Let's Talk About Sex

I've been thinking about my attitude towards sex lately. I like to think that I am a rather open minded person when it comes to who does what with whom. I try to follow the adage that as long as everyone is of age, informed and consenting then what goes on between two or more people is their business. I may not understand someone's desire to be tied to a post and whipped, but that doesn't mean I look down on it. Who am I to judge if you like being diapered? For that matter, if you are a person that only likes your sex missionary, in a darkened room, and fully clothed, then bully for you. To each his own, I say.

But where did this disposition come from?
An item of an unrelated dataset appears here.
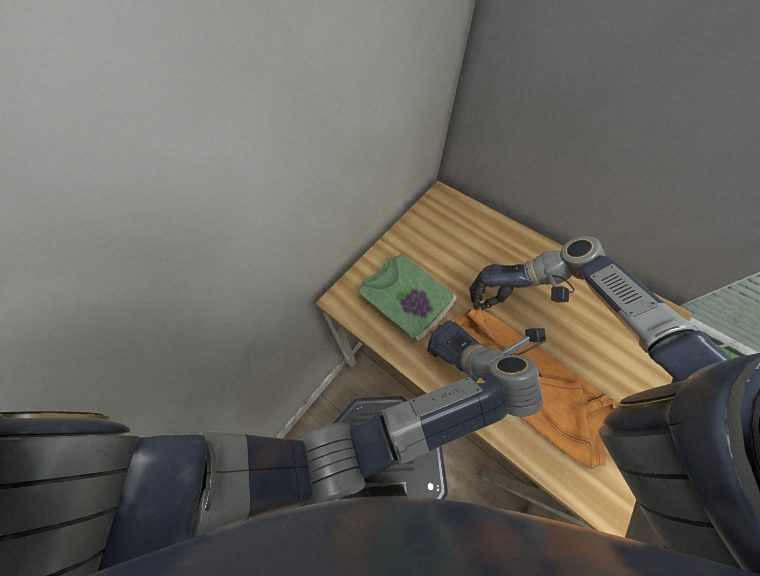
To whom do I owe a bit of thanks for giving me this insight. At first I was going to say my mother. It was in her household that I and my brothers and sisters learned not to be ashamed of our bodies. We were taught that sex is natural. We learned that the sex act can be endearing, crude or just plain funny. Get us all together for a family dinner or some kind of function, and I can guarantee that within five minutes someone is going to start talking about sex. It may be a dirty joke, or a debate about who gives the better blow job, but someone somehow will bring up the topic of fornication. My mother is not excluded from these conversations. Before she turned sixty, Mom joked that she hoped she got a dildo for her birthday. I think she was genuinely disappointed in her children that none of us had the stones to follow through and buy her one.

Who then, if it wasn’t my mother, began this stance towards of sexual openness in our family?  I think it began with Mrs. Beatrice Dugger, also known as Grandma. Turns out Grandma wasn’t always the god fearing, Southern Baptist that we all knew and loved. I found out recently through discussions with my mother that Grandma was once a woman of, dare I say, loose morals. Allegedly Mrs. Dugger had a first husband who was off to war when she met my grandfather, and she gave birth to my uncle six months before she and my grandfather were married. Grandma apparently also had an affair in the late 50’s.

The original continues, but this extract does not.